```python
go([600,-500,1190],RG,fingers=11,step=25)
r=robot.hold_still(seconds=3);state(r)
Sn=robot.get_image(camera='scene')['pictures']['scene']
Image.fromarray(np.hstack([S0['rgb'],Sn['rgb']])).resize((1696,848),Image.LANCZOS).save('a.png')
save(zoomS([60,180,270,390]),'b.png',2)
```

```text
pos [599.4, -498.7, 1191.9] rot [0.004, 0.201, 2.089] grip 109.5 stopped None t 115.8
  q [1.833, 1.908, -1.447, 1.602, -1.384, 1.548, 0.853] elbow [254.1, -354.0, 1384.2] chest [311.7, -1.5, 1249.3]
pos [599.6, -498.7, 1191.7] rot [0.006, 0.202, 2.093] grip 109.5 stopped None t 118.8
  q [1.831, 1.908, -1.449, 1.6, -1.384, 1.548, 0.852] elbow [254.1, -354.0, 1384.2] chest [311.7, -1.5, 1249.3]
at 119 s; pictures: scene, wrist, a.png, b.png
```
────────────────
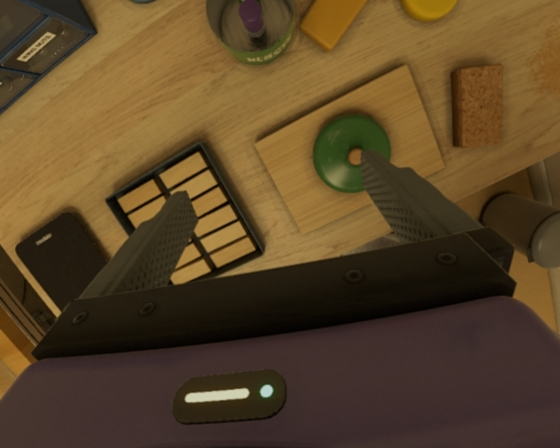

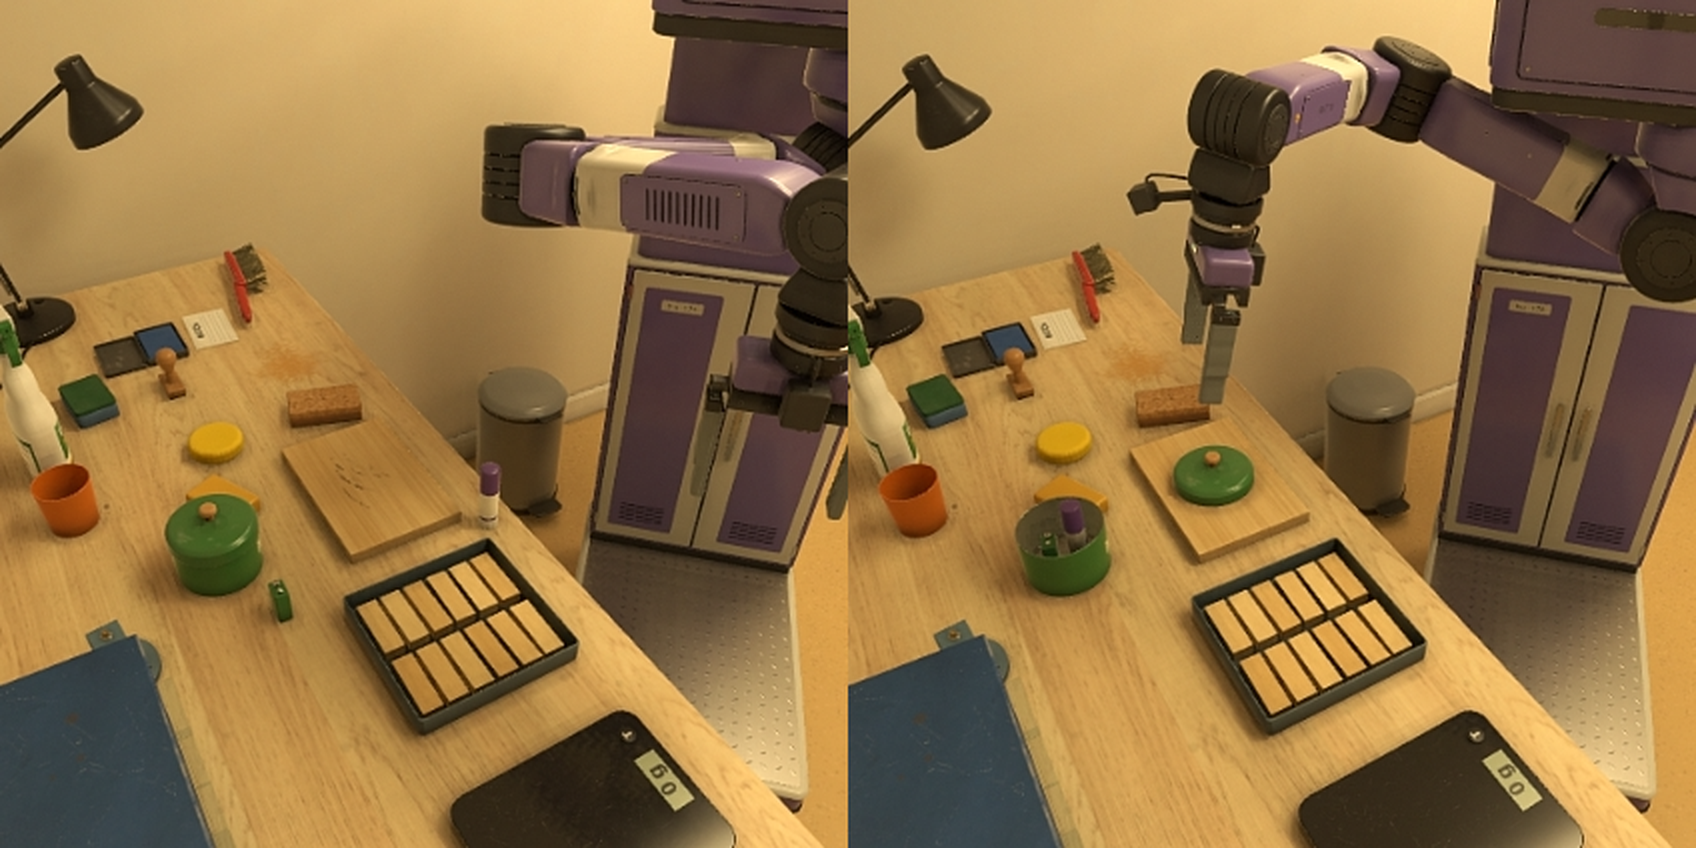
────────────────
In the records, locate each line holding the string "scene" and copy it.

Sn=robot.get_image(camera='scene')['pictures']['scene']
at 119 s; pictures: scene, wrist, a.png, b.png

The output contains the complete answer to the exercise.